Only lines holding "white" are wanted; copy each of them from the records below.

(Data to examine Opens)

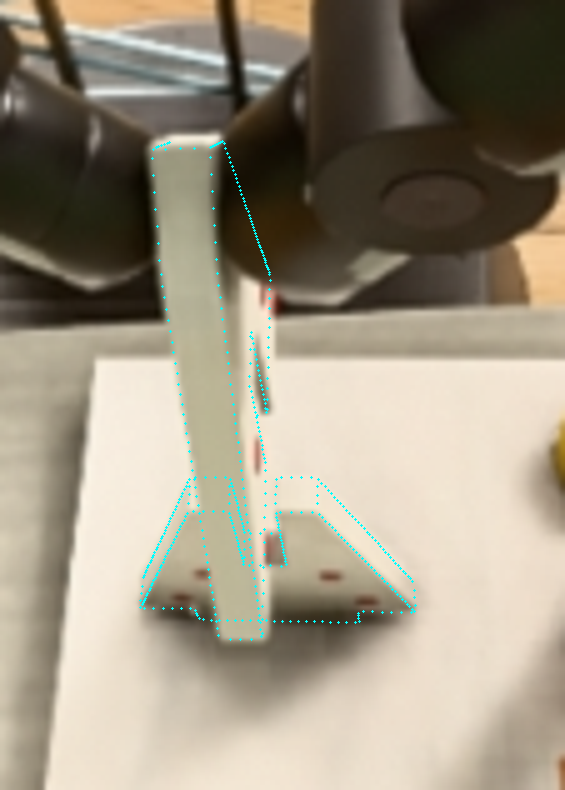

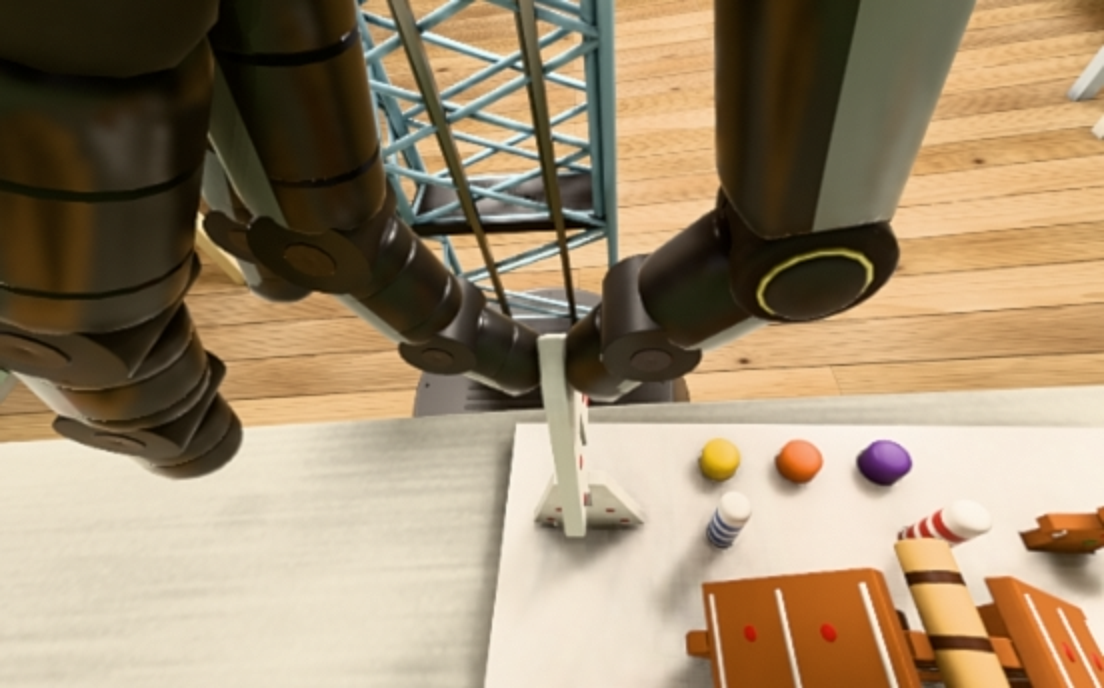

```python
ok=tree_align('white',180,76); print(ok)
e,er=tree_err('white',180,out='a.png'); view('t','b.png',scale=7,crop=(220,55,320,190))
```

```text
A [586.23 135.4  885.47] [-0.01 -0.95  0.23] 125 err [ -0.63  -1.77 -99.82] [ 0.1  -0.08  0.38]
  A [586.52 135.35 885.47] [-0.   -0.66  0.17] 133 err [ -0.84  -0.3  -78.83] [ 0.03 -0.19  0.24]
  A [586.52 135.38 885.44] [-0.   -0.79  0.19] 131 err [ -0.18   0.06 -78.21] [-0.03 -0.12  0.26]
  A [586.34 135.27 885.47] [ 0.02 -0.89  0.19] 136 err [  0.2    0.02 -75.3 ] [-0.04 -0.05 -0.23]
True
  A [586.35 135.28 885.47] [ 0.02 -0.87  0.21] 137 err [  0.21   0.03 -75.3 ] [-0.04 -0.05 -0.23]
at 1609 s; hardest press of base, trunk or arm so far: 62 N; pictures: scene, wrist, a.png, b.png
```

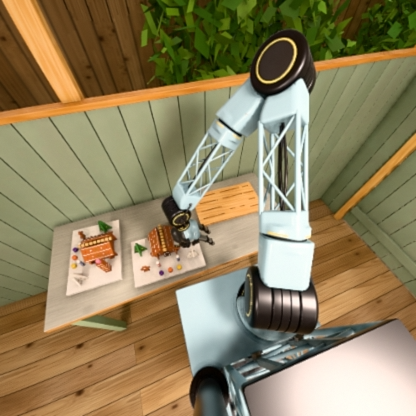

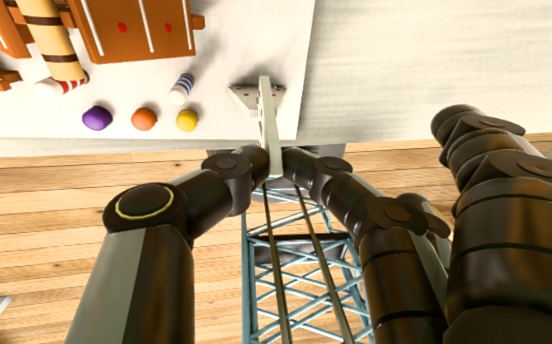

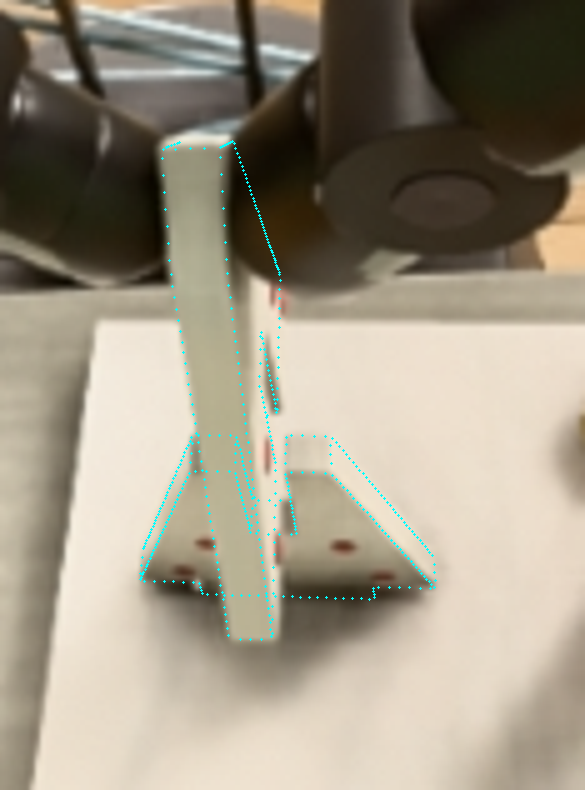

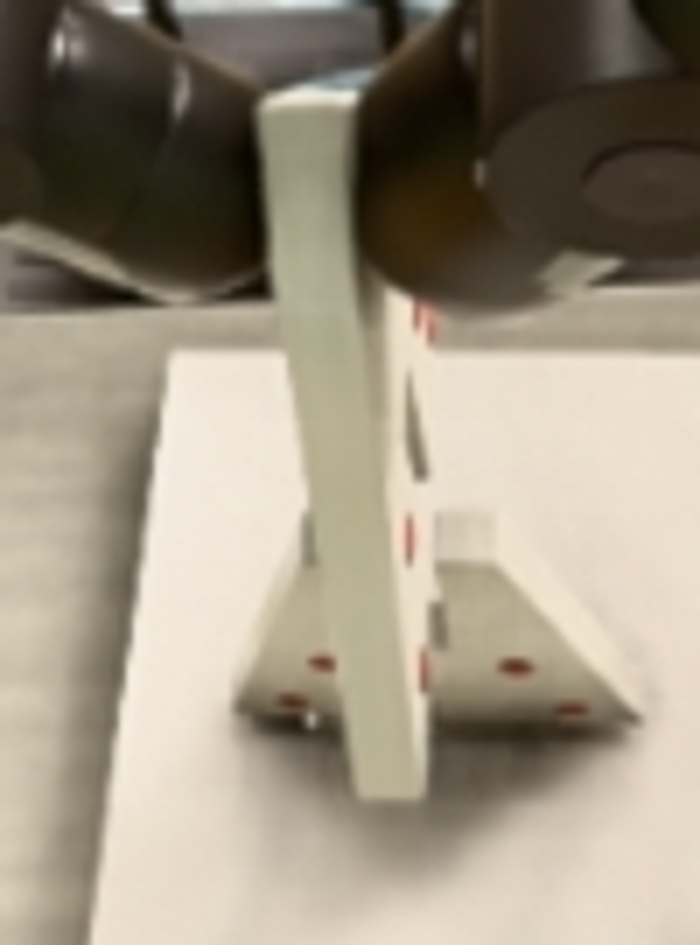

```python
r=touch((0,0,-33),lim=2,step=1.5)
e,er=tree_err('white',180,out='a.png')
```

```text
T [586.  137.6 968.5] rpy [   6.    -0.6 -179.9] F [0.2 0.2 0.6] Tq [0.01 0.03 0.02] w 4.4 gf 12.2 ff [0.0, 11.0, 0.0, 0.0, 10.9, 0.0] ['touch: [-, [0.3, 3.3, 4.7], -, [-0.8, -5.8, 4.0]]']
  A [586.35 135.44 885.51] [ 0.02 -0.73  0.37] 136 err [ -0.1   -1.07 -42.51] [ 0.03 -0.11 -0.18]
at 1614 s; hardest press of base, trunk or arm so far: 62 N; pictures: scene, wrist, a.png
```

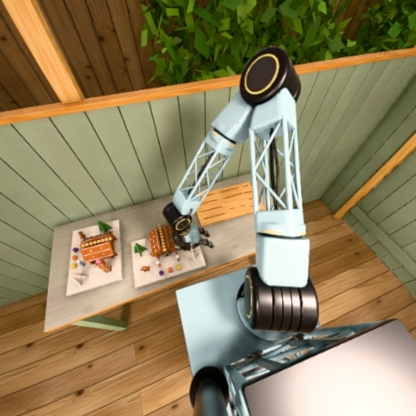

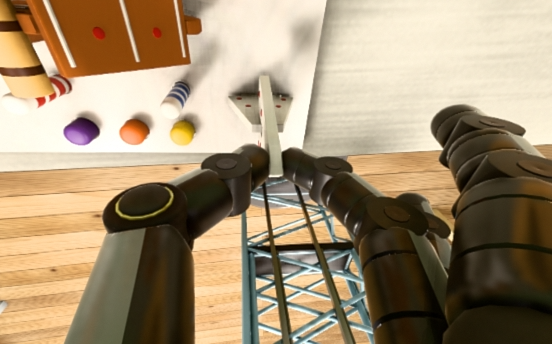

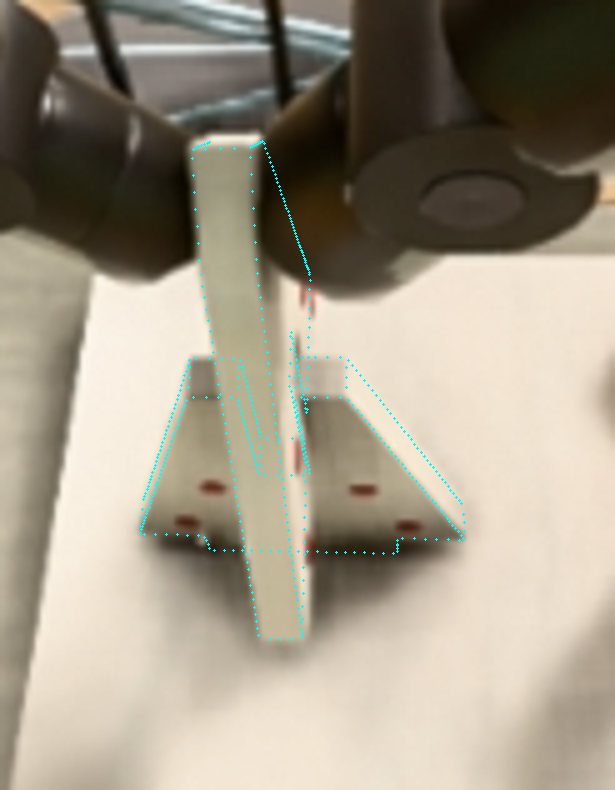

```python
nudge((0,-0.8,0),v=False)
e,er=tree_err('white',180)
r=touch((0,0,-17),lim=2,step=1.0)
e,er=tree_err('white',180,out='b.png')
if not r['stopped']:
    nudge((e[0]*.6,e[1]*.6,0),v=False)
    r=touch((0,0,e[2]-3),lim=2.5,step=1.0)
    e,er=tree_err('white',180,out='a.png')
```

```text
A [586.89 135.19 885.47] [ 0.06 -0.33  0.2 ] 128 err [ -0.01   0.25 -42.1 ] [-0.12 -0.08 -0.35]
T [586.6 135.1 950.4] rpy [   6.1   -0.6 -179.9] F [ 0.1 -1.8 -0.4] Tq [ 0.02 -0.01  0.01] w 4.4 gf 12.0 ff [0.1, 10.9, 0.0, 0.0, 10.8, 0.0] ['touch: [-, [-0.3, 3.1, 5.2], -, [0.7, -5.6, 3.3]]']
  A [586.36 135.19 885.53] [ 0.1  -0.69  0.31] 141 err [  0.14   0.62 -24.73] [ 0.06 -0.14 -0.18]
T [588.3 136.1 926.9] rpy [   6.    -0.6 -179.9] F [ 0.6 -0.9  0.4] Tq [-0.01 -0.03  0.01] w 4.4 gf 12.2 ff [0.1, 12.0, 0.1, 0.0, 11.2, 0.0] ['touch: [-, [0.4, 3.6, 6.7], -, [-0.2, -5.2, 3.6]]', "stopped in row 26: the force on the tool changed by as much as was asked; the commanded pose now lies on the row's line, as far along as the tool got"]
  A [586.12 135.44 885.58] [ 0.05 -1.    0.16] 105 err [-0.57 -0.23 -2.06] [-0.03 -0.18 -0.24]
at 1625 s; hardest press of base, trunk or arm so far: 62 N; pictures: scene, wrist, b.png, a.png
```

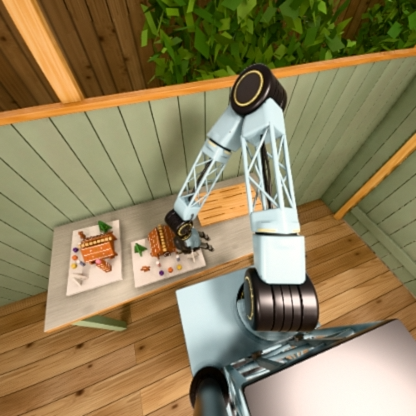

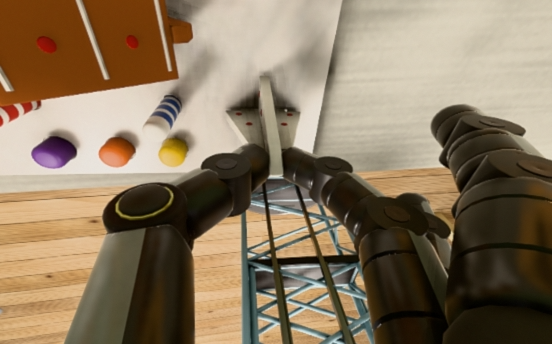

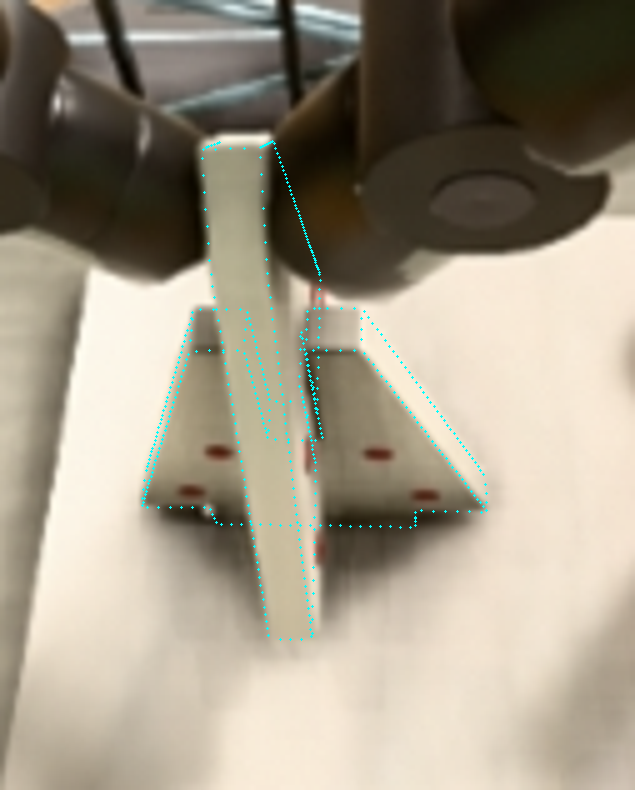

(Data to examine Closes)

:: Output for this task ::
ok=tree_align('white',180,76); print(ok)
e,er=tree_err('white',180,out='a.png'); view('t','b.png',scale=7,crop=(220,55,320,190))
e,er=tree_err('white',180,out='a.png')
e,er=tree_err('white',180)
e,er=tree_err('white',180,out='b.png')
    e,er=tree_err('white',180,out='a.png')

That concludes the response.